I have been a consistent vegetarian for about 3 years now.  I dabbled in it as a young adult, as I was appalled at the conditions animals were raised and slaughtered in.  It took a few events to get me back on track and keep me there.

The first was when I was living in a southern state. I was stuck on more than one occasion behind a tall, swaying chicken truck heading to the slaughterhouse.  On those two-lane roads, behind a slow vehicle,  one has time to view the scenery.  What I saw was heartbreaking.  Many dead chickens, with their live crate-mates stuffed on top of them. No one could ever convince me that #1, these weren’t horrible conditions for any sentient being, and #2, all those chickens were going to be processed—heading to a table near you. Not only was it wrong, it was nasty.

The second diet-changing event happened when I found and watched the documentary Food, Inc.  My conversion began that day. I cannot recall his name, but in the documentary, the gentleman in the suspenders and big glasses who ran his own farm [Joel Salatin] was my catalyst for change.  I have come around to becoming an ovo/lacto/pesce-tarian… to be exact!  I eat eggs, dairy, and fish.

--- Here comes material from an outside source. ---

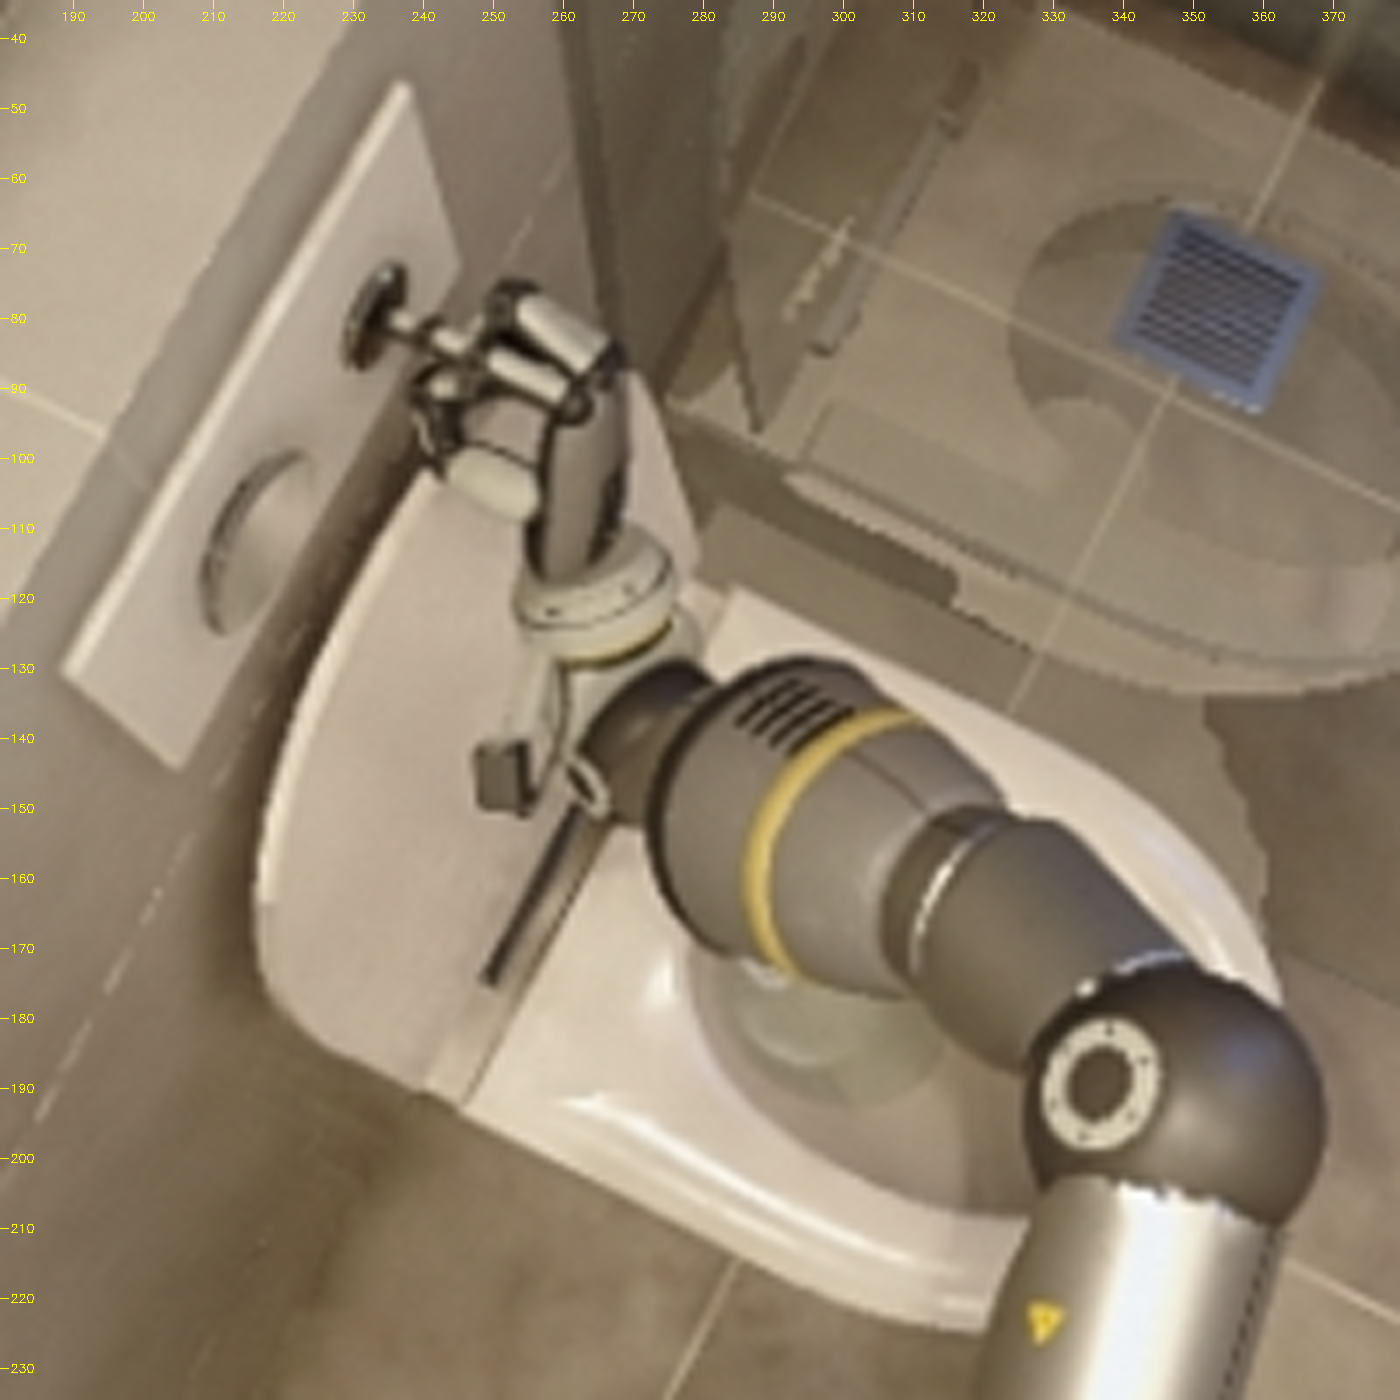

This was all well and good. I could research, shop, and fix the food I like. One issue, though. I was dating a man who was not on board with my new way of eating.  We were dating long distance so he wasn’t bothered by my change in diet, he listened to me, but basically we just carried on in our own ways. I believe he thought I’d just get over it.

Then we married.  Started our home together.  Now what to do?

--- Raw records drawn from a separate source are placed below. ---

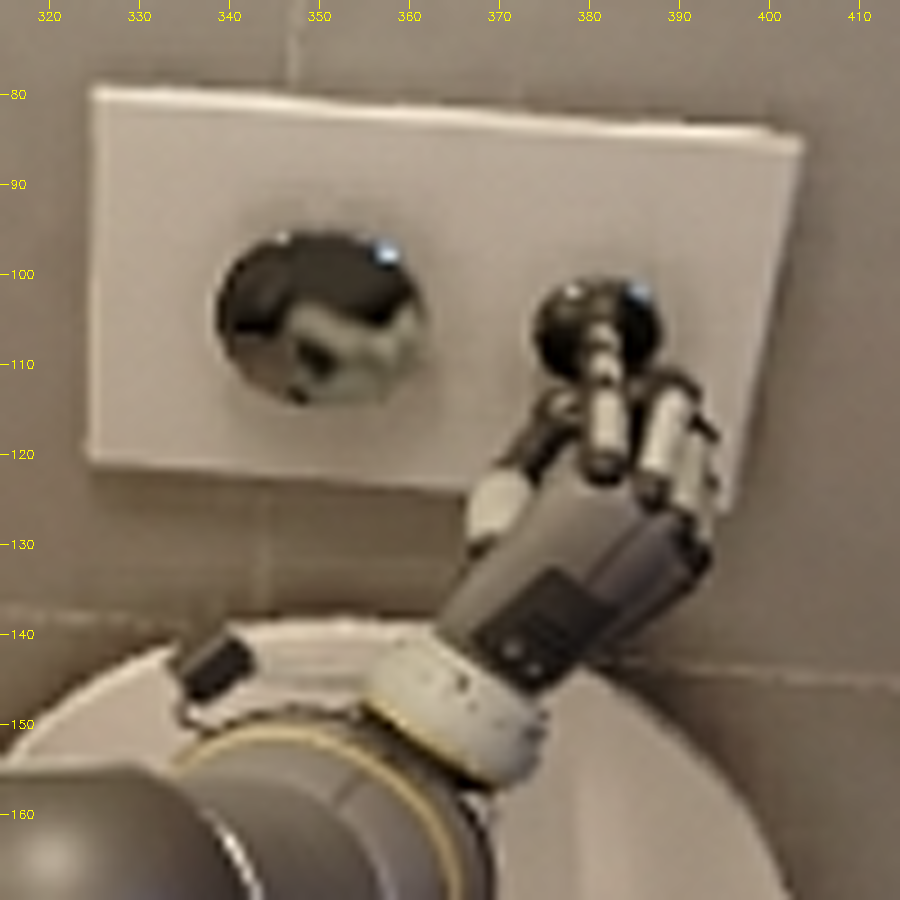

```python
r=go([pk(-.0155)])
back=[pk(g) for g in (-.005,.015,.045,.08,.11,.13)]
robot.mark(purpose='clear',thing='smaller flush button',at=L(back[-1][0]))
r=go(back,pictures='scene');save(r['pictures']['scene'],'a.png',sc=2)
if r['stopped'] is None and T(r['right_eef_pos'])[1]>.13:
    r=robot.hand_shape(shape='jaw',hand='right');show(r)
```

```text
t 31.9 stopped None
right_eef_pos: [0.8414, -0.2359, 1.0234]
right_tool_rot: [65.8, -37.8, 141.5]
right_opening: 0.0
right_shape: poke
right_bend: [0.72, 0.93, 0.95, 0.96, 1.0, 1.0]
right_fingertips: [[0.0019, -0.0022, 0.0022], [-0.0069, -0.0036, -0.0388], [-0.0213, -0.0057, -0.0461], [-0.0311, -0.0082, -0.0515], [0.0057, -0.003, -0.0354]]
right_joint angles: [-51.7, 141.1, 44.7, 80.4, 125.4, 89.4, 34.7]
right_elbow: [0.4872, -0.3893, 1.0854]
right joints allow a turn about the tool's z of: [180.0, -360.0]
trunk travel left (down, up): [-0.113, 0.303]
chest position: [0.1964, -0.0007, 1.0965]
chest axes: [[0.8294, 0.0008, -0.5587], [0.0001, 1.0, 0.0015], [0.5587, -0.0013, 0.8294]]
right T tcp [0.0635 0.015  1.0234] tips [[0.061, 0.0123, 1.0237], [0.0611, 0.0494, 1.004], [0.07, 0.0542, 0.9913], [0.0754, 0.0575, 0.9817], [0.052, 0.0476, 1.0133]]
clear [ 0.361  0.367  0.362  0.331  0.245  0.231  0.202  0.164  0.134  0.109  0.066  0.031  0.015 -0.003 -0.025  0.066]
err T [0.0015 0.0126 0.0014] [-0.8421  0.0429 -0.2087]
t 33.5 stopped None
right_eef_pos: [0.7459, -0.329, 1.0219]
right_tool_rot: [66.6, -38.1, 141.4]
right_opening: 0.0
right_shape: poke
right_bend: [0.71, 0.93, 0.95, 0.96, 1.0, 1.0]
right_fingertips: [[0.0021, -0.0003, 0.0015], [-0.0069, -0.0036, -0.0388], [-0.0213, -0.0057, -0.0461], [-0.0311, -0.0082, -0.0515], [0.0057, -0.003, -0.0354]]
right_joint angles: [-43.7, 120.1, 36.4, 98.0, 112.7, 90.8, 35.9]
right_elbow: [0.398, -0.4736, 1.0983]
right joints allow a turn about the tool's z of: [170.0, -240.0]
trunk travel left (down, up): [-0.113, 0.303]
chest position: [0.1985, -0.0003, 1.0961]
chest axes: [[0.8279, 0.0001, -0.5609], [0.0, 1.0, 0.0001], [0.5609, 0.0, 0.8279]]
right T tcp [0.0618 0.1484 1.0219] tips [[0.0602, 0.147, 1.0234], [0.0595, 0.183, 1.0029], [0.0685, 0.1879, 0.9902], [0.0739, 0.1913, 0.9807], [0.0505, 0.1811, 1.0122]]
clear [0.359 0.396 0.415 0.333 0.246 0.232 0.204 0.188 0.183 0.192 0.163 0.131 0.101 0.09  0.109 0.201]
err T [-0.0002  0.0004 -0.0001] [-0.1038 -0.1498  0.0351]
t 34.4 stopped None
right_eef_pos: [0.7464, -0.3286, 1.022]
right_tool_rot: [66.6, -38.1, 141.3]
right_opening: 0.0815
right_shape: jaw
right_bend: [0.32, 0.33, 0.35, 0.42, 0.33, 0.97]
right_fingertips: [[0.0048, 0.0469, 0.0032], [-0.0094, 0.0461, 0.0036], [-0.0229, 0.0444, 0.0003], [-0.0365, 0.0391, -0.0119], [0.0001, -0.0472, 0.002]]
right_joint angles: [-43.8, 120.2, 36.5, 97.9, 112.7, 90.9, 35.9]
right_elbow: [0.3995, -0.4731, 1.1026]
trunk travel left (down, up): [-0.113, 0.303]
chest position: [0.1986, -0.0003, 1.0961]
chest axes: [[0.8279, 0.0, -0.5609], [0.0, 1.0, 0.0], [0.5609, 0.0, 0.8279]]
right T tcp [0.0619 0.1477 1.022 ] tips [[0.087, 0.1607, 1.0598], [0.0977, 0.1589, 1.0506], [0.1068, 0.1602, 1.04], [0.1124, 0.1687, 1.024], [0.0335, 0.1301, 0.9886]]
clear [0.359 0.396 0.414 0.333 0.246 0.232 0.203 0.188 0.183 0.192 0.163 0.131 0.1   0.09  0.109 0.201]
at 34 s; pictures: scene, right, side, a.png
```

We had many discussions about the health aspects of eating vegan/vegetarian. Study after study and book after book. I was holding onto the nutrition benefits but losing my argument. (He is a physician, and can agree with some, but not all their findings…)  It seemed that I forgot or didn’t want to admit my real reason for choosing my diet.  I finally owned up to it… It’s the animals and their welfare!  We don’t have long discussions over nutrition studies anymore.  (To be noted:  I do believe there is a lot of credence in veganism.  It’s just not my choice for a diet.)

What has now evolved is that I shop for us. I cook for us.  But I do not always eat what I prepare.  He has evolved into going meatless on most occasions here at home. I shop at Whole Foods, and buy the White Oak Pastures whole chickens, and Niman Ranch pork.  Usually Applegate bacon—still researching that one.  My eggs come from my friends who raise chickens, or I buy Vitals eggs.  Brown Cow yogurt and Organic Valley cheese/butter/milk . He loves almost all these products.

I can easily prepare meals for us in which I just leave out the meat for my portion. And he easily eats meatless meals now.  The other evening I came home to a stuffed poblano pepper meal which originally  called for lamb. He used tempeh and it was wonderful.

We each give a little.  We both have learned grace.

I believe we do have dominion over the animals. We are tasked with their care and/or welfare. With that task comes the responsibility of humane and respectful treatment. It is part of the circle of life.

I learn within that circle every day.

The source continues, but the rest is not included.